Folha de S. Paulo


Dinamarca vive momento cultural fértil, com três indicados ao Oscar

Com três filmes indicados ao Oscar deste ano, feito inédito no país, o cinema da Dinamarca vive um dos seus melhores momentos.

A produção do país nórdico, terra do cineasta Lars von Trier e de seu manifesto estético Dogma 95, criado em parceria com Thomas Vinterberg para defender um cinema puro e livre de artificialismo, vem conquistando público e festivais.

Neste Oscar, concorrem "A Caça" (filme estrangeiro), "O Ato de Matar" (documentário) e "Helium" (curta). Na categoria de filme estrangeiro, é a quarta indicação em oito anos. O drama "Em um Mundo Melhor", de Susanne Bier, levou a estatueta em 2011.

Efe
Adi Zulkadry e Anwar Congo durante sessão de maquiagem do filme 'O Ato de Matar
Adi Zulkadry e Anwar Congo durante sessão de maquiagem do filme 'O Ato de Matar'

A produção também tem se destacado com prêmios nos festivais de Cannes (diretor em 2011 para Nicolas Winding Refn, por "Drive", melhor ator em 2012 para Mads Mikkelsen, de "A Caça") e Berlim ("O Amante da Rainha" levou Ursos de Prata de melhor ator e roteiro em 2012).

APOIO ESTATAL
Ironicamente, quase 20 anos depois, a nova produção se distancia da era Dogma, com filmes mais "palatáveis" e menos autorais.

Em "A Caça", Vinterberg até se permite introduzir alguns recursos "proibidos" pelo manifesto, como a trilha sonora.

A virada em direção a produções "mainstream" é consciente e sustentada por forte apoio estatal. Um dos objetivos é fazer com que os filmes sejam "exportáveis".

"É uma questão de sobrevivência.

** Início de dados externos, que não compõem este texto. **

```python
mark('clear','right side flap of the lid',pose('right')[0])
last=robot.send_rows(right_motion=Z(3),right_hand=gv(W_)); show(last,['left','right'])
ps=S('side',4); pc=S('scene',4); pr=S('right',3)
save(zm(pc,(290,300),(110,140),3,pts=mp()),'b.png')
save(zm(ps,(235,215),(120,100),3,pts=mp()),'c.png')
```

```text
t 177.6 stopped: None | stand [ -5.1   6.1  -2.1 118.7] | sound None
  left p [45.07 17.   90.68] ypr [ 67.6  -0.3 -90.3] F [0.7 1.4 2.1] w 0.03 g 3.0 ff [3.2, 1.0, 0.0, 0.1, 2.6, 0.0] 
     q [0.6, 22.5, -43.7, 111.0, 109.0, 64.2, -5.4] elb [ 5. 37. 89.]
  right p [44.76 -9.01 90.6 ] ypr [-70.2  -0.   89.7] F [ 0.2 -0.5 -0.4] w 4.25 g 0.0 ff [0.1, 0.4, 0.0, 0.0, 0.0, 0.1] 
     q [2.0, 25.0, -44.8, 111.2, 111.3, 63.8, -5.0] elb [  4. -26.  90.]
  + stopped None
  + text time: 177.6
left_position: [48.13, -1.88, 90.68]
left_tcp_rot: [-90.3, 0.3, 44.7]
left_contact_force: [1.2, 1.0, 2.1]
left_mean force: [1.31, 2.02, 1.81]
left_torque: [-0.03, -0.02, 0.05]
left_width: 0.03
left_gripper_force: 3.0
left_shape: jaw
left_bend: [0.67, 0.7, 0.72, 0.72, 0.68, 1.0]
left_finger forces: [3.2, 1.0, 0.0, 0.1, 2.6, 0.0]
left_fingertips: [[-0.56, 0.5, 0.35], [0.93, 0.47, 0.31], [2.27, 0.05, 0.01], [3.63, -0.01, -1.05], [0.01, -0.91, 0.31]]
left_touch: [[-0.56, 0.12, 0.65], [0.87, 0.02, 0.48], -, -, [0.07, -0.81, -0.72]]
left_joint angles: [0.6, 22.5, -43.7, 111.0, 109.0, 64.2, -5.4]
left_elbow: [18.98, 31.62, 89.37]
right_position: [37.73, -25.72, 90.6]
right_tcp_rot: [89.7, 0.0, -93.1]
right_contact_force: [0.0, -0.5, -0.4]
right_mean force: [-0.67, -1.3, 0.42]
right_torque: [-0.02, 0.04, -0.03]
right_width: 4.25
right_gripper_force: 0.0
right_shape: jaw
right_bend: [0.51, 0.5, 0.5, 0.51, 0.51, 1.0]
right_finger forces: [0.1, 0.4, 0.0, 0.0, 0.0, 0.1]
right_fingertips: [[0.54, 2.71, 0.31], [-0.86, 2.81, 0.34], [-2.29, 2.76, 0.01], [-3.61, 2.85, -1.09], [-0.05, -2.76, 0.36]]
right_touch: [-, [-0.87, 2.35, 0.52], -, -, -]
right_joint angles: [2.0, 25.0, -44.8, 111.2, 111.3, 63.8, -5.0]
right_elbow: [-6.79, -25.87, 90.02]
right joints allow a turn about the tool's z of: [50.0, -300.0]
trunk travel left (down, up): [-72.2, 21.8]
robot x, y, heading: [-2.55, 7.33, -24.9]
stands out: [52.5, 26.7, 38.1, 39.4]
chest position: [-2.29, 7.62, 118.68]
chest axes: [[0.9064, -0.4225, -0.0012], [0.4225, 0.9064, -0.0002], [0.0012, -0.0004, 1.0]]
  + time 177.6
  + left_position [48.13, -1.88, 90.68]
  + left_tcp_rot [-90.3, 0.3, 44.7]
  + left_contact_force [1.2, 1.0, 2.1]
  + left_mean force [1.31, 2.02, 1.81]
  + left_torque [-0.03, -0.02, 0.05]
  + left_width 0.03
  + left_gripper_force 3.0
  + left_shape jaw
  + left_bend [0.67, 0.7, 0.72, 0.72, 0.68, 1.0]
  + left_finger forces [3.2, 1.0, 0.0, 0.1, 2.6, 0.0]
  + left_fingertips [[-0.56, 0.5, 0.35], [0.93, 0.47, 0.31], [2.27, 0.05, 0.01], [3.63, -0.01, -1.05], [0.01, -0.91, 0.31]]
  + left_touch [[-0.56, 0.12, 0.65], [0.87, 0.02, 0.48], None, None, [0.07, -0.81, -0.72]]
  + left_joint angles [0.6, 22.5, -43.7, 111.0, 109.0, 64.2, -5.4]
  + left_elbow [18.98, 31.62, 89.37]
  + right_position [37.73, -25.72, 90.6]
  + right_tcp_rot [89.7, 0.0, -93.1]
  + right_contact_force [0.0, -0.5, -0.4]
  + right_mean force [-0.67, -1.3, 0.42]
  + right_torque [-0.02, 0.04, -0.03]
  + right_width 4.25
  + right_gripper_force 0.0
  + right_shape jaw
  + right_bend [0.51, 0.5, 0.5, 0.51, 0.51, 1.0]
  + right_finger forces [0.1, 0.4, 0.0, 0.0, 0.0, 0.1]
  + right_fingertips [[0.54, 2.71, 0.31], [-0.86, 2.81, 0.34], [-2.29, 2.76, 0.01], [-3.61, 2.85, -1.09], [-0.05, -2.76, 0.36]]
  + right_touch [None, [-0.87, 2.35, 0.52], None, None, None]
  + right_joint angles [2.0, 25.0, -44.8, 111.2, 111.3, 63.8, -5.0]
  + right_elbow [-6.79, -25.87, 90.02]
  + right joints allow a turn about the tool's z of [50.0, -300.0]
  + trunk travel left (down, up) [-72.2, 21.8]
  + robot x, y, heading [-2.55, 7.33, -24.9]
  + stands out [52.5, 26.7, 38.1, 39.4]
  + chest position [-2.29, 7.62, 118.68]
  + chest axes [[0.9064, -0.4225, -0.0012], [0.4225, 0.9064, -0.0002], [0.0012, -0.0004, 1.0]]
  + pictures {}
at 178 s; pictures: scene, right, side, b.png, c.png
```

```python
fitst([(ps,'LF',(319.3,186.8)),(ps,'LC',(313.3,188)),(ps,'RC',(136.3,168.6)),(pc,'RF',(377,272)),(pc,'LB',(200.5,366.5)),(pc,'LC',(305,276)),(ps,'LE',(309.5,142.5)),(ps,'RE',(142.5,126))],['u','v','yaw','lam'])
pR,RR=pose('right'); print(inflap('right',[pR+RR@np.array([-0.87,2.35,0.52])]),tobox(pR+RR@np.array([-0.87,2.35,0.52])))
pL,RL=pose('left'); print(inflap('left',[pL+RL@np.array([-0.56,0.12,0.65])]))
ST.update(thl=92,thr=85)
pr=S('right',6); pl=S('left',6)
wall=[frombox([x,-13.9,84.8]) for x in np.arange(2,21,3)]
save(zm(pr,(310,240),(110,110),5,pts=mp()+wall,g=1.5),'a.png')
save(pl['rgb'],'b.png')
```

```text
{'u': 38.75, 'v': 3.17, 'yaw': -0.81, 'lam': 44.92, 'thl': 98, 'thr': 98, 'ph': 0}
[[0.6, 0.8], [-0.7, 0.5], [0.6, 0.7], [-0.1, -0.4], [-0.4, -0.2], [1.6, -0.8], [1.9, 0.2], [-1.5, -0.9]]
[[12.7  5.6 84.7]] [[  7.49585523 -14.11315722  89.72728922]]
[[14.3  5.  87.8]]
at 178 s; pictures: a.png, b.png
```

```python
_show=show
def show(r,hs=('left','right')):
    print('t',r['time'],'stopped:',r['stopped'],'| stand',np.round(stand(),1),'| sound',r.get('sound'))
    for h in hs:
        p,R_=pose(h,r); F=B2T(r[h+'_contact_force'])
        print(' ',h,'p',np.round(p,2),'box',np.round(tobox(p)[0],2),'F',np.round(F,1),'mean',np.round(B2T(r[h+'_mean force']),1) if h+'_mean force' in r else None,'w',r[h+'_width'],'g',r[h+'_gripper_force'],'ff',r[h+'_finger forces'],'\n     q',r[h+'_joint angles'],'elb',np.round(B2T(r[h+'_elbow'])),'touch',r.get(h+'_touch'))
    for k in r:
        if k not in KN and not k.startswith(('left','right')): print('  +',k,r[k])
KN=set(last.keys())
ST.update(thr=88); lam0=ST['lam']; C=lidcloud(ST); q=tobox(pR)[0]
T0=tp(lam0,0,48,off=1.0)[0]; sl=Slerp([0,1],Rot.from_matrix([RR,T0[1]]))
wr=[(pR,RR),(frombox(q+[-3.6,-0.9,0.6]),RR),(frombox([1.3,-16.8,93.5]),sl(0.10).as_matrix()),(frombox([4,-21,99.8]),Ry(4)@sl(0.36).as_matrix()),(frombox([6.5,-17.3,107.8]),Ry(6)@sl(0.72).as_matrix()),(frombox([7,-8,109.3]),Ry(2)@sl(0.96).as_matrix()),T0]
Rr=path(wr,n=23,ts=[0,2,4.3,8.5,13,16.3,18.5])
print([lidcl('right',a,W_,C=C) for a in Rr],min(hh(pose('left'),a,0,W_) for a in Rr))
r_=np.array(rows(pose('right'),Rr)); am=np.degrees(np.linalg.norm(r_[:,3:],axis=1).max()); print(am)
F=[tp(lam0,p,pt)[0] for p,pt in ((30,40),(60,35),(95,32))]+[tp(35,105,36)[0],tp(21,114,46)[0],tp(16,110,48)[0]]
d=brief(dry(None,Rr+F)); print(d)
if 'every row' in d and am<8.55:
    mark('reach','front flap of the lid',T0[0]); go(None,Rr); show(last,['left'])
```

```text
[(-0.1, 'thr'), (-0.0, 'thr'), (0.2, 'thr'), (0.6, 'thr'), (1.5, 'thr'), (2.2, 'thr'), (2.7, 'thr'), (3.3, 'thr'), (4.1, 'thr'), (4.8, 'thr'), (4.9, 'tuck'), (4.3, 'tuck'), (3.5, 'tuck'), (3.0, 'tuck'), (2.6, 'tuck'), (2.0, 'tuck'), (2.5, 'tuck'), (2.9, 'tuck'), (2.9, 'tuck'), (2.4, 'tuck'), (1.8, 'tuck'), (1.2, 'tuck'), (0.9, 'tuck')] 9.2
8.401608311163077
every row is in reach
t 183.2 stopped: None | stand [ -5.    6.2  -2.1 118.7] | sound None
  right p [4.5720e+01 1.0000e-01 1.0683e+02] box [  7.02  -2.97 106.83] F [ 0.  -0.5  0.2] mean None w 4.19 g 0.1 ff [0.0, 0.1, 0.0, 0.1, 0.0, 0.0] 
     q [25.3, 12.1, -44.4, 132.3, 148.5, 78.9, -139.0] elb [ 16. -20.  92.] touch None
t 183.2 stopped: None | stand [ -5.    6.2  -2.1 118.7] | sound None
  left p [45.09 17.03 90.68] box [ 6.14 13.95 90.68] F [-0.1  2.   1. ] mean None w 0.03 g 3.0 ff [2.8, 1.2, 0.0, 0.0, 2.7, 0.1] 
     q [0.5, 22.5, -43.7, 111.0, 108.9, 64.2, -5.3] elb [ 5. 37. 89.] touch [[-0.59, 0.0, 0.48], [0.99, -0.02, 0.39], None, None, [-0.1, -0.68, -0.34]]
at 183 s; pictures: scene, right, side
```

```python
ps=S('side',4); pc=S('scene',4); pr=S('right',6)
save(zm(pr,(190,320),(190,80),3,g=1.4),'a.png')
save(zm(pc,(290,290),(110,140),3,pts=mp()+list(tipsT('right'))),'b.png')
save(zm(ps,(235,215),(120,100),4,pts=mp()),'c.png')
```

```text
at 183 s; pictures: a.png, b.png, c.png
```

Não podemos depender de um mercado doméstico de 5,5 milhões de pessoas", diz à Folha Peter Aalbæk Jensen, diretor-executivo e sócio de Lars von Trier na Zentropa, que produziu "A Caça" e "Ninfomaníaca" e faz cerca de cinco projetos anualmente.

"Não há experimentalismos ou grandes inovações [nas produções recentes do país]. São filmes que trazem histórias bem contadas, bons roteiros e atuações", diz Peter Schepelern, professor do departamento de mídia e cinema da Universidade de Copenhague.

Segundo Rikke Ennis, presidente da TrustNordisk, maior distribuidora de filmes da Escandinávia, o foco da produção tem sido em tramas de apelo "universal". "São histórias simples, mas com grandes e complexos personagens", afirma.

ENGRENAGEM

A nova onda do cinema dinamarquês começou a tomar corpo no início da década passada, com mudanças na gestão da agência estatal DFI (Danish Film Institute), que financia quase todos os filmes do país.

Na esteira do sucesso do Dogma, a entidade aumentou seu orçamento de 15 milhões de coroas dinamarquesas em 1998, para os atuais 70 milhões de coroas (cerca de R$ 30 milhões).

A produção saltou de seis a oito filmes por ano para os atuais 20 a 25, entre obras de ficção e documentários.

"O país percebeu que os filmes são uma boa forma de divulgar a Dinamarca no exterior", afirma Steffen Andersen-Møller, diretor de audiência e promoção da DFI.

Também pública, a escola de cinema National Film School completa a engrenagem, despejando mão de obra. Von Trier, Bier, Vinterberg e novos nomes como Tobias Lindholm, roteirista de "A Caça" e da popular série "Borgen", estudaram lá.

A generosidade do sistema de subsídio, no entanto, já recebeu críticas dos próprios cineastas locais. Em entrevistas recentes, Vinterberg afirmou que há trabalhos "medíocres" sendo feitos, e que ele gostaria de ver "mais coragem artística".

O público local, no entanto, parece aprovar a produção. Em 2013, sete títulos nacionais ficaram entre os 20 mais assistidos, correspondendo a 30% do total de espectadores no país. É um percentual semelhante ao da França.

No Brasil, as produções nacionais são 18% da bilheteria, segundo balanço preliminar da Ancine.